No big surprises, but generally enjoyable.

In his 15th adventure, forensic pathologist Jack Stapleton stumbles into a terrorist plot in an unlikely location.

A doctor friend invites Jack to help with an autopsy in Essex Falls, New York, deep in the Adirondacks. Looking on the trip as a mini vacation for himself and his wife, he accepts. The corpse had until recently been a healthy man who then developed rapid neurogenerative symptoms similar to Alzheimer’s disease before his death. Jack arrives with thoughts of doing a quick autopsy and then cooking steaks on a grill, but more deaths occur. What’s going on? Is this the beginning of an epidemic? The story has three plot vectors: Jack; the Diehard Patriots, a small band of disgruntled militia wannabes who harmlessly fire their AR-15s in the deep woods; and four “Netherlanders” hired by the Diehard Patriots to train them.
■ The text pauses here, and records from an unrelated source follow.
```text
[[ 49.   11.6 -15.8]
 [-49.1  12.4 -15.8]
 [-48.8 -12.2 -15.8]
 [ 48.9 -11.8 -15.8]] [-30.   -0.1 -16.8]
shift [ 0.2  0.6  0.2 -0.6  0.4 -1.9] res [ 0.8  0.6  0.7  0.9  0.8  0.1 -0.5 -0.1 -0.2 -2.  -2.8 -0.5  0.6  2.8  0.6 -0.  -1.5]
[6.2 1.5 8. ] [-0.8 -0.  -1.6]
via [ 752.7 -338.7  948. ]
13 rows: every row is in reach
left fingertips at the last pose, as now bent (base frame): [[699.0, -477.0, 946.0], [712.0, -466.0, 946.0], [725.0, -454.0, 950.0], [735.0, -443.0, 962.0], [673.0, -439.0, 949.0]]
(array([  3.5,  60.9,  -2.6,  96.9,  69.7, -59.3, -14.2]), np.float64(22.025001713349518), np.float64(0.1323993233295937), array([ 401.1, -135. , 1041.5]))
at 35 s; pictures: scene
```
But the alleged Dutchmen are in fact Russian bioterrorists with their own nefarious agenda: To poison the town’s water supply as a pilot project that would eventually allow Holy Mother Russia to wipe out millions of Americans. They set up a lab to brew a poison based on a theta prion gene as they convince their D.P. hosts they are brewing beer. The “proof-of-concept field trial” has begun, but early results are uncertain. Meanwhile, they have killed several locals using Novichok, a Russian nerve agent. The plot is plausible, but the story simply isn’t scary. The D.P.s mainly serve as a device to get the Russians into the story, but they are otherwise feckless. And readers may not mind, but there seems nary a sentence that Cook couldn’t make more concise. Surely, he didn’t just phone this one in. That said, Jack does fine autopsies, as readers will discover in vivid detail. Early chapters engender more curiosity than dread among the good guys, though eventually there is a violent payoff. Readers and Russkies know all the crucial details long before the authorities, who summarize their findings in the epilogue.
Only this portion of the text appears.